E não é que estava dando certo! Em poucos meses e dezenas de milhares de comprimidos com suplementos vitamínicos, dietas que excluíam a ingestão de gorduras, queijos, frituras, cozimento dos alimentos no vapor e outras milongas mais, lá estava o novo Tenório: corpo de bailarino de dança flamenga, cabelos, embora poucos, pretinhos e brilhosos, pele rosada que mais parecia a de um bebê bem nutrido e a aparente disposição de garanhão redivivo, agora pronto para voltar à lide.
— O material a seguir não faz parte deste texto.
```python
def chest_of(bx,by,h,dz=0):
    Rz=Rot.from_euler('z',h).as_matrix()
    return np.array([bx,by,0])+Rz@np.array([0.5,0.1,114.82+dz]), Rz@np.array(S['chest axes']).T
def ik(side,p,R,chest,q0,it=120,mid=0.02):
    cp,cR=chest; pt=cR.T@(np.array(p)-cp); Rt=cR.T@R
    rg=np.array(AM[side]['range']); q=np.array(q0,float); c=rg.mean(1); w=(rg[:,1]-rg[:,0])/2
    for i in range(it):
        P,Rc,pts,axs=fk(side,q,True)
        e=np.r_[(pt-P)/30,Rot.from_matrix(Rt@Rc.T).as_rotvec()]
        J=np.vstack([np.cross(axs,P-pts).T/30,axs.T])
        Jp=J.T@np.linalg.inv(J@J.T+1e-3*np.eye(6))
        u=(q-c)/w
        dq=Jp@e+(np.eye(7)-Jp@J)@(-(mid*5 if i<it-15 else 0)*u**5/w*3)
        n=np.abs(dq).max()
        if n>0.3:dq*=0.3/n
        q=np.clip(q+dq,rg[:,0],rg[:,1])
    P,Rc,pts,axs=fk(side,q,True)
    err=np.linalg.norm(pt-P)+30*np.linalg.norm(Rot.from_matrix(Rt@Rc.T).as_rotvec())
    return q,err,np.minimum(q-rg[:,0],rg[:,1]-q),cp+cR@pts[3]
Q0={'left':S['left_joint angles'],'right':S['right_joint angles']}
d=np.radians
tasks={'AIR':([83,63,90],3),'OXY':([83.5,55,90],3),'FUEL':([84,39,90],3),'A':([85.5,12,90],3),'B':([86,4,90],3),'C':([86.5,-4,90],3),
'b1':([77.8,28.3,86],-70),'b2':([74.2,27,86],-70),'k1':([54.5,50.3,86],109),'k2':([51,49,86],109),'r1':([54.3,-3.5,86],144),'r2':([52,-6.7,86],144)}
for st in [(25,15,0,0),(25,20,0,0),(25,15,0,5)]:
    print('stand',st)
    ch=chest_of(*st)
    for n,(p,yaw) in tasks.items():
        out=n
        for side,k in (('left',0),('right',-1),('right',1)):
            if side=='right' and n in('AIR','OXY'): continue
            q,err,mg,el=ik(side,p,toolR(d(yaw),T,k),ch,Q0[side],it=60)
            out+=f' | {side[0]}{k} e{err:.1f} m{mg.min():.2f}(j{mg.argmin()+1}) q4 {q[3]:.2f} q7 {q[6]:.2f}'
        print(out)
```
Danou-se a freqüentar os Bailes da Saudade com a autoconfiança plenamente recuperada.

__ Seu Tenório, pensei que nunca mais voltaria ao meu consultório, exclamou entre surpreso e feliz o orgulhoso médico ortomolecular ao recebê-lo para uma consulta não programada. __ Vejo que está tudo muito bem, não é mesmo? __ Não doutor, não está tudo bem, não! Por isso eu estou aqui e já lhe trouxe até um novo mineralograma para o que o senhor reveja minha situação. __ Realmente emagreci, melhorei a pele, meus cabelos agora têm mais brilho e, confesso, disse reduzindo o volume da voz para não parecer demasiadamente pretensioso, tenho tido muito sucesso em conquistar minhas gatonas nos bailes da vida. __ Então o que mais o senhor queria, seu Tenório? __ Olha doutor, atraio como nunca, conquisto, danço com juvenil disposição, mas na hora “H” não tem funcionado. Nem com toda a dieta e com os suplementos vitamínicos que ainda continuo tomando tem dado jeito, doutor...

__ Bem, seu Tenório, orgulho sempre em dizer que a minha medicina é muito eficiente na restauração - em nível das moléculas que formam as nossas células - das concentrações e funções de substâncias diversas. Nos últimos anos, o progresso dessa revolucionária medicina tem sido extraordinário. Evoluímos em favor da melhoria da qualidade de vida, mas, seu Tenório, dos diversos minerais excedentes no corpo humano - e isto é visível aqui no seu mineralograma - lamento informar-lhe de que não sabemos ainda como reduzir o nível do chumbo, principalmente quando ele se concentra em local tão inconveniente como é no seu caso.

__ Melhor seu Tenório, é aproveitar a sua renovada disposição para conquistar parceiras, levá-las para a cama e tornar-se o que popularmente já se denomina de um amante DVD. __ Mas, o que isto quer dizer, doutor?

__ Simples seu Tenório: Deita, Vira e Dorme!